Chad Coleman, best known for his roles on The Wire and The Walking Dead, largely narrates the film as Whitfield.  The audience sees Jackson through his eyes, and Coleman admirably portrays Whitfield as fluctuating between awestruck fan, close friend, protector, and reluctant observer of Jackson’s wild spending sprees.  Sam Adegoke, currently starring in CW’s Dynasty reboot, plays Beard as somewhat immature but loyal, a man who also transforms from avid fan to friend.  The story begins in 2006, after Jackson and his kids have returned from a year in Bahrain. Noted Jackson impersonator Navi (who Jackson sometimes employed as a decoy to fool paparazzi) makes his acting debut in the film, and his inexperience occasionally shows.  His British accent frequently creeps into his speech, but Navi does show promising skills in a scene involving Jackson flying into a rage.  He and the bodyguards have taken the kids to a hotel pool; after being assured of complete privacy, Jackson suddenly spots a security camera in a corner of the room.  Screaming and crying, Jackson rips the camera out of the wall as Whitfield and Beard rush to calm him.  Crumpled on the floor and sobbing, Navi evokes the star’s intense fear of the public and the media.  The bodyguards serve as parents as well as protectors in this scene, softly speaking to him and almost embracing Jackson.

Numerous scenes suggest that his manager (played by Holly Robinson Peete) and his family (namely his father and a particularly violent Randy Jackson) took advantage of the star.  When Jackson tried appearing in public, he would be mobbed by fans or approached by photographers.  He and his children appear as prisoners, with his daughter Paris repeatedly requesting that they return to their former home “Neverland” rather than move from home to home.  Whitfield and Beard remain stalwarts in Jackson’s life, even when Jackson could not pay their salaries due to his dire financial straits.

Searching for Neverland does not reenact Jackson’s death, and Murray appears briefly in one scene.  Since the Jackson Estate would not license any of the singer’s music for use, Navi sings and dances much less than one would expect from a Jackson biopic.  Being a Lifetime film, the movie was clearly shot on a tight budget.  The writing can appear heavy handed at times—when Jackson tells Whitfield he cannot perform five shows a week in Vegas, he shouts, “It would kill me, Bill.
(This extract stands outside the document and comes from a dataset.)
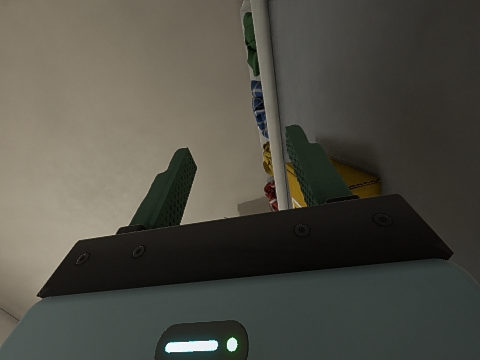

Kill me!”  Other scenes are unnecessarily lengthy, such as Jackson’s Vegas shopping spree.  In addition, some details are omitted or altered—for example, the recreation of Jackson’s final press conference announcing the “This Is It” London shows fails to portray how painfully thin and sluggish he appeared. In real life, it was clear from that moment that Jackson suffered from serious health problems.

Michael Jackson: Searching for Neverland deserves credit for not exploiting the late singer’s legacy; indeed, the writers and actors appear highly respectful.  However, the source material can be legitimately questioned—after all, few witnessed Jackson’s life from 2006-2009.  Capturing Jackson’s complex life in just two hours is a tall order, and the film falls far short in that regard.  If fans want another perspective on his life, however, the movie may provide limited insight into the final days of a tortured legend.